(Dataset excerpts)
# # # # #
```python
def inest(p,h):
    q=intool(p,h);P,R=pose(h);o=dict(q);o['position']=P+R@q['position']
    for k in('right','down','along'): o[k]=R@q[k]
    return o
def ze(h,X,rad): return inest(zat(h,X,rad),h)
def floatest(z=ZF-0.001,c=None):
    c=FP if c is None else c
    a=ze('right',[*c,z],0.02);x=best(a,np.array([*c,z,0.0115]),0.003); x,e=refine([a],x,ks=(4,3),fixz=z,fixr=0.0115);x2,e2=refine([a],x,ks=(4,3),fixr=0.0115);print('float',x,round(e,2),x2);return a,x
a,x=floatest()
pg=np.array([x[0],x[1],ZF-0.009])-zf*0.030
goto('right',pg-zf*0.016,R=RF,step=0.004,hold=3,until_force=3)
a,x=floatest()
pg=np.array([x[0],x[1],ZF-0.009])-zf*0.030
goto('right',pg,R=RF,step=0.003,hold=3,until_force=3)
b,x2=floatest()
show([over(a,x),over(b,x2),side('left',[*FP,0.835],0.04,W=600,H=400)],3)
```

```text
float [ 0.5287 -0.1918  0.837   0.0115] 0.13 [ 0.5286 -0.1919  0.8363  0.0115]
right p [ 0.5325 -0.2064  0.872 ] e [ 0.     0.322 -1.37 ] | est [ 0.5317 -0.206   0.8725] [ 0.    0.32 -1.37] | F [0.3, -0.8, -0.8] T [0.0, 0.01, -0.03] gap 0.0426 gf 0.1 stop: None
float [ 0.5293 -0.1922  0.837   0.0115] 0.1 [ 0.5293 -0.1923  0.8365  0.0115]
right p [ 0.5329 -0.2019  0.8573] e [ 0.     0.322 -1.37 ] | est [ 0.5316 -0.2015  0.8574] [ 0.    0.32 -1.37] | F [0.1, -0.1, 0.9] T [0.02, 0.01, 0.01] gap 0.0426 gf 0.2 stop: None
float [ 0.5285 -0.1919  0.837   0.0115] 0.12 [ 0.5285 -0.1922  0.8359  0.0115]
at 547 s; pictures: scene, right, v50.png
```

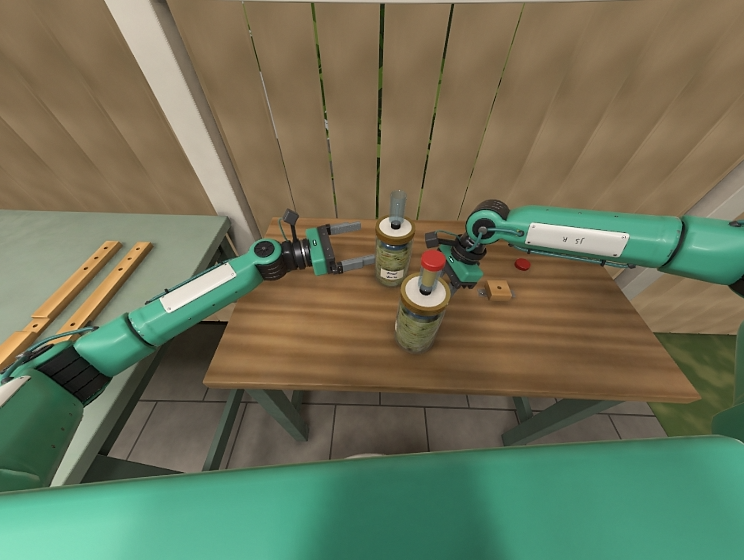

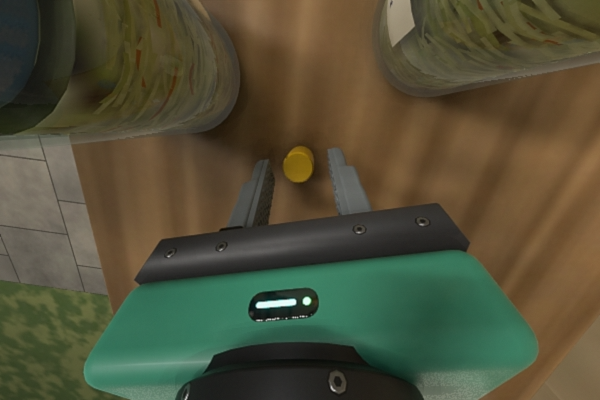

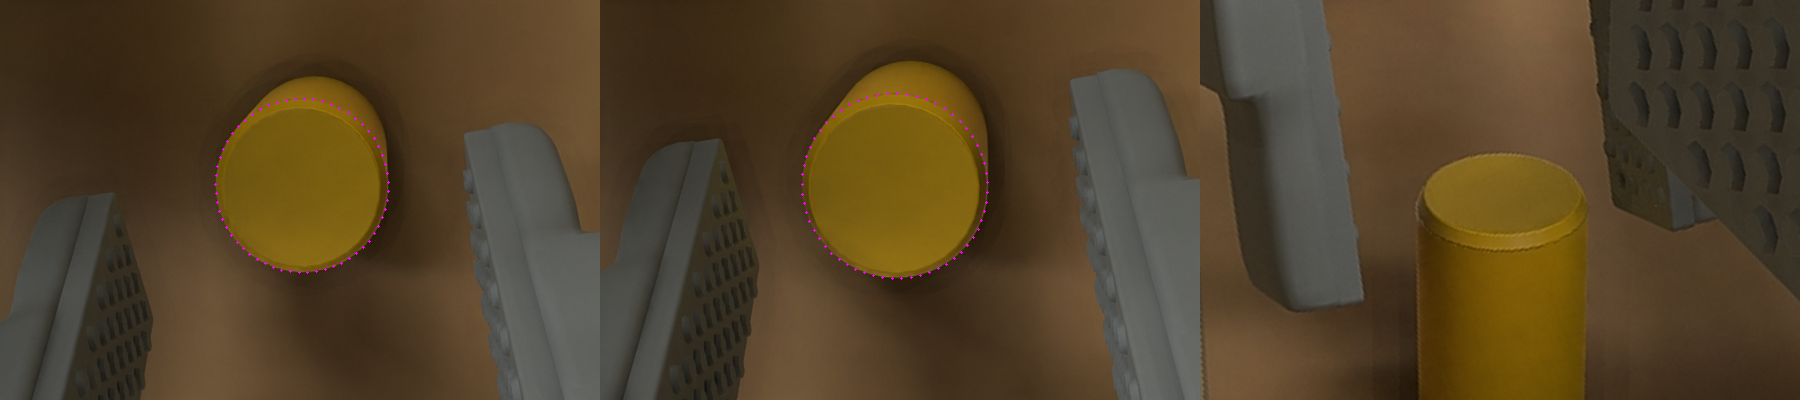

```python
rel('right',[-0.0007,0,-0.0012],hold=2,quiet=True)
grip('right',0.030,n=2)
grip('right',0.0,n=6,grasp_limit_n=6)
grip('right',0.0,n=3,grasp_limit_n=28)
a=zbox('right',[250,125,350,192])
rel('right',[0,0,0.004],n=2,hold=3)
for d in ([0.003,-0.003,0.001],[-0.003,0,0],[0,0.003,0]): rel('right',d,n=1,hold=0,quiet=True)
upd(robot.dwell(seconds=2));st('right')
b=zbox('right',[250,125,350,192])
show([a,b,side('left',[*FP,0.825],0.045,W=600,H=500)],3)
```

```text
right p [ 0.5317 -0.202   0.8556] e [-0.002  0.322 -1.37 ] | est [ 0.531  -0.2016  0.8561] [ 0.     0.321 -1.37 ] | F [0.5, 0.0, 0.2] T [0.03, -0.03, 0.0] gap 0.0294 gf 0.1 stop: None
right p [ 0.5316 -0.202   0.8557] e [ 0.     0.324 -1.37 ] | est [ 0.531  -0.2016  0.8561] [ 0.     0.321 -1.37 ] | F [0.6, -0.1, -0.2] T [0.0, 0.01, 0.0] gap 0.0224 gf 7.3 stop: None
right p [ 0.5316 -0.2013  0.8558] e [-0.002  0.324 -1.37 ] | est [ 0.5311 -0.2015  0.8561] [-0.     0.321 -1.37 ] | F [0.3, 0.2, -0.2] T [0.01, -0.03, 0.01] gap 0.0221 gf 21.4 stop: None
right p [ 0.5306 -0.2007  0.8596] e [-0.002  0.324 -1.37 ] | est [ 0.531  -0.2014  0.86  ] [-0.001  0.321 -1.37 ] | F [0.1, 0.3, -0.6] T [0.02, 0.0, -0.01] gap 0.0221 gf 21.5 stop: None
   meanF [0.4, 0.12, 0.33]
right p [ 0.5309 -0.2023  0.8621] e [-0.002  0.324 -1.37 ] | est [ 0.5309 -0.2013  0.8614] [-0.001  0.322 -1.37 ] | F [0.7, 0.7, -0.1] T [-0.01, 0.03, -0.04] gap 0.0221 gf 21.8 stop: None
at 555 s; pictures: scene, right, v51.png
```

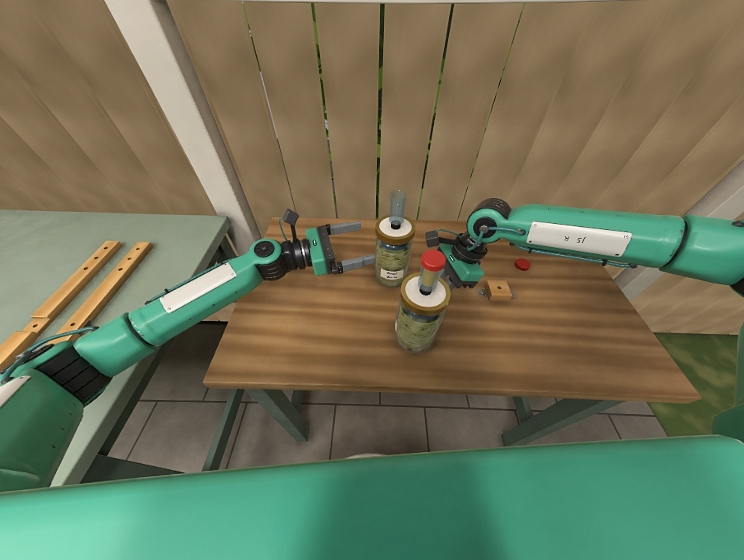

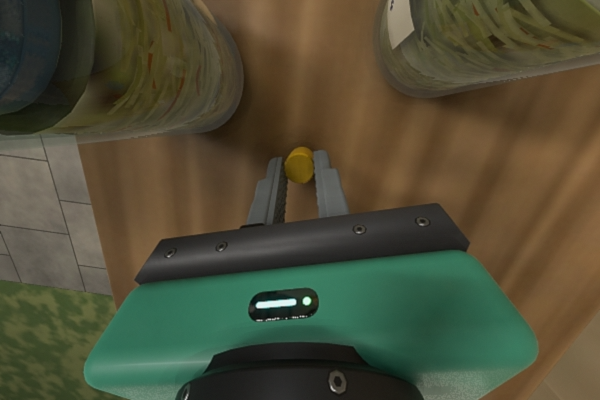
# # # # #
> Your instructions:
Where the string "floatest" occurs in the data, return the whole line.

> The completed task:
def floatest(z=ZF-0.001,c=None):
a,x=floatest()
a,x=floatest()
b,x2=floatest()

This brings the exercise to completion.